With boundaries between art forms becoming increasingly permeable, this year International Dance Festival Birmingham has included the phenomenal Canadian circus pioneers Les 7 Doigts De La Main in their line-up. Programming Director Paul Burns is a great advocate of bringing a wide range of movement-based performance to the IDFB. He has clearly defined his position on the importance of including circus within the festival offerings on their website.
Séquence 8 – perhaps titled in reference to the permutations of possible connections between the 8 performers. Or because it is the company’s 8th creation – brings a fascinating blend of highly stylised choreography and nonchalant functional activity to the stage at the REP, in the only UK dates before a stint at Sadlers Wells this autumn.
Raising whoops and cheers – and, at one point, a mexican wave – from the audience seated before the REP’s main stage, the company brings the direct communal atmosphere of a traditional circus into the proscenium arch venue better than anyone I’ve encountered. What is more, the text used within the show is so knowingly comic, meta-theatrical, and integrated so tightly within the physical framework of the piece, that they also succeed in bringing a contemporary theatre sensibility to their circus better than anyone I’ve come across.
Formed in 2002, Les 7 Doigts De La Main (which translates as ‘the 7 fingers of the hand’, leading to the common moniker ‘The 7 Fingers’) gained prominence in the UK when an excerpt of their show Traces was performed as part of the 2009 Royal Variety Performance.
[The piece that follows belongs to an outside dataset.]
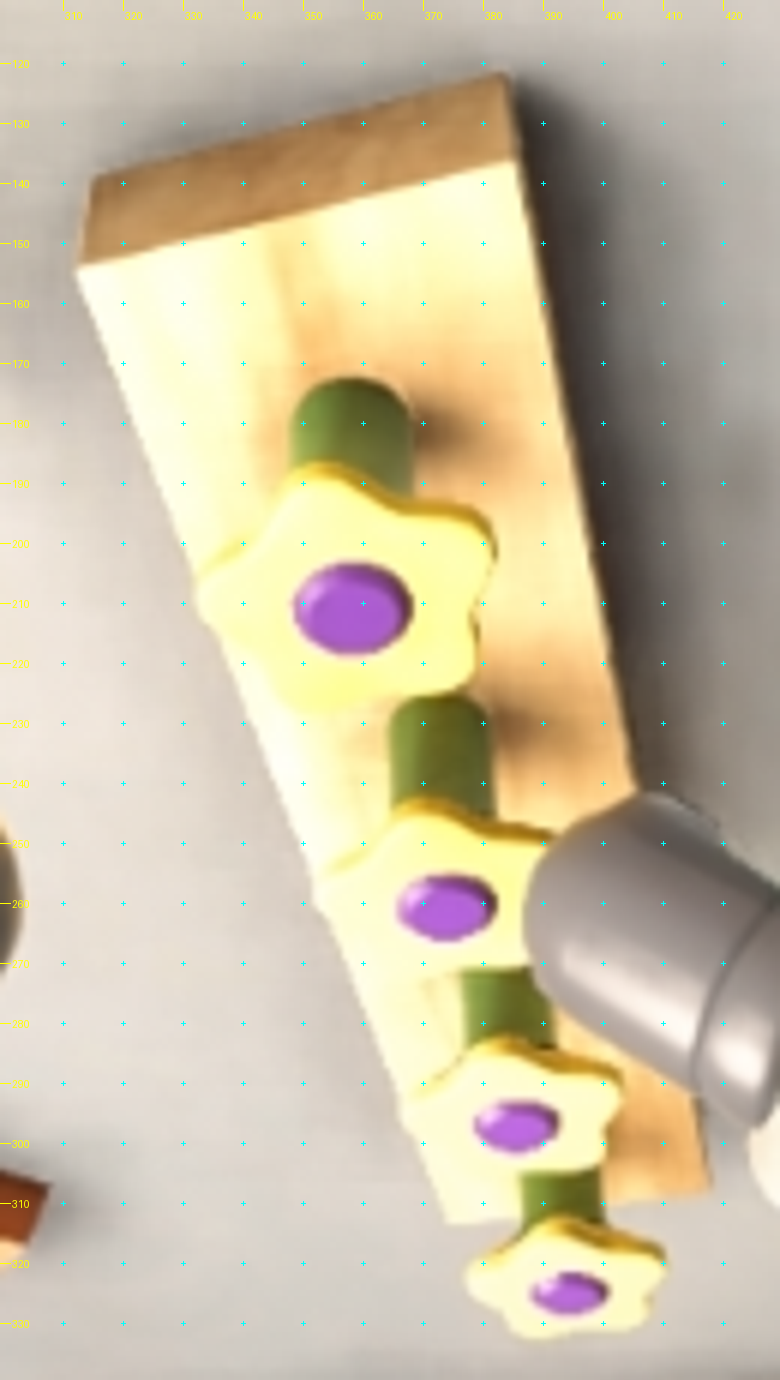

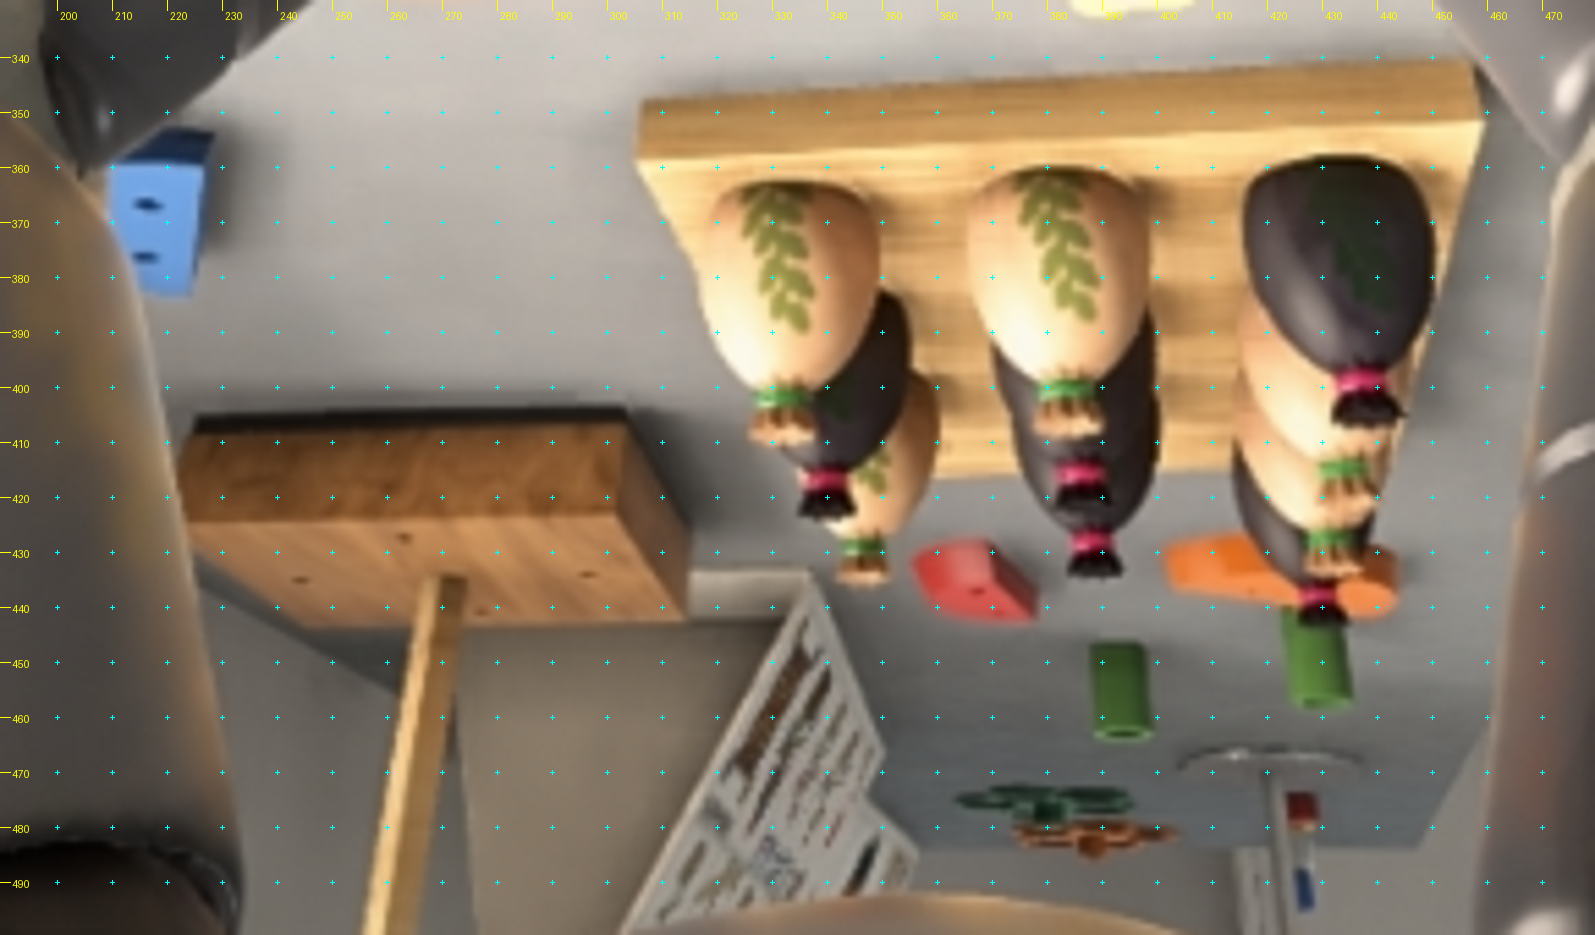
Séquence 8 includes elements of the chinese hoop diving which captured the nation’s attention then, (and it still makes me wince as Colin Davis leaps through the tower of hoops to land on his head), however this is just a tiny segment of what these world class artists achieve.
As props magically appear and disappear or subtly transform in an understated realm of the fantastic, exquisite feats of virtuosity also arise out of the blue to surprise and astound; rather than following a ‘build-up to the big trick’ dramaturgy, individual demonstrations of prowess evolve naturally from the ensemble. When Alexandra Royer‘s liquid equilibristics on the Russian Bar become a sudden high-flying somersault I am left with a feeling of ‘did I just see that?!’; when the wonderful play between Ugo Dario, Maxim Laurin, and their Korean teeterboard leaps into unspotted exchanges of position my muscles clench and my breath stops.
This is a show that makes me happy to be alive; to be a human; to have the power to Be, to Do and to Play. The show is full of eloquent visual gags and, from the tongue-in-cheek moments of dialogue, we are given a laughing insight into the thought-process behind this show, and a comment on stereotypical responses to contemporary art. Life has no clear why’s and wherefore’s, and this circus reflects that, whilst acknowledging its own pre-conceived nature.
With most of the ‘individual acts’ within Séquence 8, the other company members continuously both support and challenge as an ensemble. When Eric Bates launches into his cigar box juggling to the fast-paced rhythms of Tunng’s Bullets (which used to be my tight wire track. My heart bursts) we see the focus and range that won him a Bronze at the prestigious Cirque De Demain last year, as well as the precision and dedication of the entire crew.
During the faux-interval – in which the teeterboard is set for Gold Prize winners 2012, Dario and Laurin – the audience are presented with a series of multiple-choice questions to ‘check our understanding’ of the show: Laurin’s static trapeze work, set above a writhing mat of bodies who lift and lower him as one was fast, slick and unexpected, giving a great impression of spontaneous improvisation. We are asked:
C) Not so hungry
I am impressed by how readily the audience shout out their gleeful answers; we Brits aren’t always so amenable, and it’s a testament to the direction from 2 of the 7 Fingers founders, Shana Carroll and Sébastien Soldevila, that we feel so comfortable to share the performers’ slightly mad world.
In the ‘second half’ we see the specialist skills of Tristan Nielsen and Camille Legris in their adagio acrobalance, finding stillness immediately on each pose. A structural ‘reset’ provides a welcomed reprise of Bates’ act, which develops into a live looped rhythmic composition through the microphone, providing a beatbox arena for an incredible headspin and a Birmingham special rap.
By the time Devin Henderson reaches his chinese pole act, perhaps the only moment where we see an extended performance of one artist alone onstage, I can feel my attention has begun to wane. It is revived somewhat by Royer’s vertiginous whirling in her aerial dance and hoop number but, though both acts are beautiful and skilled in themselves, they feel rather shoehorned into the overall picture after the intricate connections of everything that has gone before. Maybe I’ve reached sensory overload.
In a final acrobatic dance number we are impressed again with a choreography of symmetry and separation, synchronicity and individuality. There is little doubt that this is world class performance, whether framed as theatre, dance or circus. I cannot help thinking that Dario’s recurrent ‘ghosts’ are those of the circus tradition, still present and influencing the structures and ambiance of Séquence 8, in all its developed nature, if you know where to look. But I also know the creators would laugh at me for putting so strict a meaning to anything they have presented here!